Lula reúne Aneel e MME e cobra ação contra Enel em SP

Lula reúne Aneel e MME e cobra ação contra Enel em SP. Em encontro fora da agenda, na noite de segunda-feira (15), o presidente Luiz Inácio Lula da Silva exigiu providências imediatas para os sucessivos apagões que atingem a capital paulista e municípios vizinhos.
A conversa reservada ocorreu no Palácio do Planalto com o presidente da Agência Nacional de Energia Elétrica (Aneel), Sandoval Feitosa, o ministro de Minas e Energia, Alexandre Silveira, o secretário-executivo da pasta, Arthur Cerqueira, o secretário de Energia, João Daniel, e o diretor da Aneel Gentil Sá.
Lula reúne Aneel e MME e cobra ação contra Enel em SP
Segundo relatos de participantes, Lula determinou que sejam identificados os responsáveis pelos cortes de luz, “seja no setor público federal, estadual, municipal ou na própria concessionária”. O presidente ainda avaliou o impacto político-eleitoral da crise, lembrando que São Paulo é o maior colégio eleitoral do país e tradicional reduto oposicionista.
Durante a reunião, Silveira atribuiu o agravamento da situação à Aneel.
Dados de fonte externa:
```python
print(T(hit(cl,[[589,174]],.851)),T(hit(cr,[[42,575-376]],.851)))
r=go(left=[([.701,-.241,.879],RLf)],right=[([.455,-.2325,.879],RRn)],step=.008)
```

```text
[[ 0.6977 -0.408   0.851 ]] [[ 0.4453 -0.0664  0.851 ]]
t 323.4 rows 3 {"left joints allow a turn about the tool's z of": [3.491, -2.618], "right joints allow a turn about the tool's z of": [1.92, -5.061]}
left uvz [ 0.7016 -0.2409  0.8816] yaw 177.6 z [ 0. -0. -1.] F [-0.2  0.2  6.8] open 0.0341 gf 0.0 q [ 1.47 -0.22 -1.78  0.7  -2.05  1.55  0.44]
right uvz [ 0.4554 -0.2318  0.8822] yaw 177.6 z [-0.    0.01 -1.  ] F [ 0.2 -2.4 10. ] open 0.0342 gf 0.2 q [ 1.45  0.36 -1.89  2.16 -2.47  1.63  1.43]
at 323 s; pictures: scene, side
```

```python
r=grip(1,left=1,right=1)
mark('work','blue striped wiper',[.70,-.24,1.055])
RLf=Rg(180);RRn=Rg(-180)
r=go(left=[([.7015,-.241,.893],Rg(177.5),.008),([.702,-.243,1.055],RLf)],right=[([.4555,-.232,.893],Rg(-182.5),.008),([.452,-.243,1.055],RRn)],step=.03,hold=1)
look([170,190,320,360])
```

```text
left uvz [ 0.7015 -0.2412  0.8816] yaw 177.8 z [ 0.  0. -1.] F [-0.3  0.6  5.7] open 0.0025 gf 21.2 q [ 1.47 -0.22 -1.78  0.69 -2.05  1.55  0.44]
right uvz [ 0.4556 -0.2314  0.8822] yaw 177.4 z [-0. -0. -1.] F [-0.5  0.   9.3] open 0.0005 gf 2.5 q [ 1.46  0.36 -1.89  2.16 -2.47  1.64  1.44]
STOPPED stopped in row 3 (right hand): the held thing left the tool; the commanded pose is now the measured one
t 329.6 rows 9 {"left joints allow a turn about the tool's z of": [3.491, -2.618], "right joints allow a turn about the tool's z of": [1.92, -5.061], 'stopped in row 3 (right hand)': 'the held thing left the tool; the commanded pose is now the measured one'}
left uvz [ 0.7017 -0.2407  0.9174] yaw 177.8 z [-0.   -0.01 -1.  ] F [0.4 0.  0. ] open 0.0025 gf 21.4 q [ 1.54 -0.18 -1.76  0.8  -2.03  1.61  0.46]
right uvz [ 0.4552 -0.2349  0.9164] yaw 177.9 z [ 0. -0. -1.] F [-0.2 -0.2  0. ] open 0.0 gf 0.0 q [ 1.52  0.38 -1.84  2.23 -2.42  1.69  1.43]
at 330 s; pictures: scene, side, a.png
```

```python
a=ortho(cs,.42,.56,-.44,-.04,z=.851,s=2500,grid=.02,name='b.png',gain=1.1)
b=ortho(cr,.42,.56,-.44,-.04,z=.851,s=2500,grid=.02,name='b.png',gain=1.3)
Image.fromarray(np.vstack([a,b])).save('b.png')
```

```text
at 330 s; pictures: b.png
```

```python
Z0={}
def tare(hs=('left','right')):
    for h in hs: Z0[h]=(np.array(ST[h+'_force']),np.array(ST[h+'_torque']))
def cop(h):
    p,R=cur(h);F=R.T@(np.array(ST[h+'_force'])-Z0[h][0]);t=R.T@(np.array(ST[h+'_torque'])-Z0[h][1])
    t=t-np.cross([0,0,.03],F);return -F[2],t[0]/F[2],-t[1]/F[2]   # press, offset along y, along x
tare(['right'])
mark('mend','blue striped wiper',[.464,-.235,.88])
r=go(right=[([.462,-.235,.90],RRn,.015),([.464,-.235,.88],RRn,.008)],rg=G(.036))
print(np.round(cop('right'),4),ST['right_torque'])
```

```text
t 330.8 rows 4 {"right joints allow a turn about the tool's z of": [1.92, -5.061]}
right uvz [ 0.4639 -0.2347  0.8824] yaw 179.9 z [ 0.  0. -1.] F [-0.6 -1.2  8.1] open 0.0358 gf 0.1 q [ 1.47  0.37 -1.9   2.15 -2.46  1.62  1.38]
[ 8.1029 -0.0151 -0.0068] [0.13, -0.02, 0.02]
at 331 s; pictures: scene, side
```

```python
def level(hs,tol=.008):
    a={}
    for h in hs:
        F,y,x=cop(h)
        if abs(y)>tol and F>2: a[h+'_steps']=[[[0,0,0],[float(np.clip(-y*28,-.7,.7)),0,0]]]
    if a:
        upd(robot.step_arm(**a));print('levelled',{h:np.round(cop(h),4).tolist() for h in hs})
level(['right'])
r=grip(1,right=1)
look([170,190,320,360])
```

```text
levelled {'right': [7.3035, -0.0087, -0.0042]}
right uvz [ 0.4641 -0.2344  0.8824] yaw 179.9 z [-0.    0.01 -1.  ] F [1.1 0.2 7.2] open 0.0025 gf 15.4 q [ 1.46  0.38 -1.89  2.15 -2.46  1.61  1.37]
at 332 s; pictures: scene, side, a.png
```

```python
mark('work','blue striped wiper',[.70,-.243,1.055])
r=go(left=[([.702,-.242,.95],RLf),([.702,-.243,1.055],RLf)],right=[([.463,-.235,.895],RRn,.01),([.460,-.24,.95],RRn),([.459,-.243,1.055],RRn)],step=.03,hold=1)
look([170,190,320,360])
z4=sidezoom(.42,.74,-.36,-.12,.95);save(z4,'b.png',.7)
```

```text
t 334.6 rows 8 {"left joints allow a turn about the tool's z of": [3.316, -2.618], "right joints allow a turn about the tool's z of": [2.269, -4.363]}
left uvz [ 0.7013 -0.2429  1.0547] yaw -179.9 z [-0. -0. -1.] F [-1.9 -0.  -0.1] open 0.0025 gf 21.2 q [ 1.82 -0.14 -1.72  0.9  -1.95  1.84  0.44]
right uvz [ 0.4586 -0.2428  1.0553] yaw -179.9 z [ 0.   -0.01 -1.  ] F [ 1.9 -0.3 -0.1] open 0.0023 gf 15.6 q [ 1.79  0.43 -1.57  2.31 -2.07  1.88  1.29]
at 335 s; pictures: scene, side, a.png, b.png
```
Horas depois, já em São Paulo, o ministro alterou o discurso: alinhou-se ao governador Tarcísio de Freitas e ao prefeito Ricardo Nunes na defesa de intervenção federal na concessão da Enel Distribuição São Paulo.
A mudança de tom resultou no anúncio, nesta quarta-feira (17), de que a Aneel vai incluir a caducidade do contrato da Enel em um processo administrativo já aberto, opção que acelera o eventual rompimento da concessão.
De acordo com a CNN Brasil, Lula quer relatórios técnicos em curto prazo e sinalizou que medidas enérgicas podem ser adotadas se não houver melhora no serviço.
No âmbito estadual, o governo paulista afirma que o fornecimento de energia segue instável após fortes chuvas e cobra planos de contingência da concessionária, que atende cerca de 8,1 milhões de clientes.
Para os articuladores políticos do Planalto, a resposta ao problema energético em São Paulo será determinante para a imagem do governo federal na região durante o ciclo eleitoral de 2024 e 2026.
Em síntese, o Planalto pressiona a Aneel, o MME e a própria concessionária a darem resposta rápida à população, enquanto avalia juridicamente a viabilidade de encerrar a concessão antes do prazo.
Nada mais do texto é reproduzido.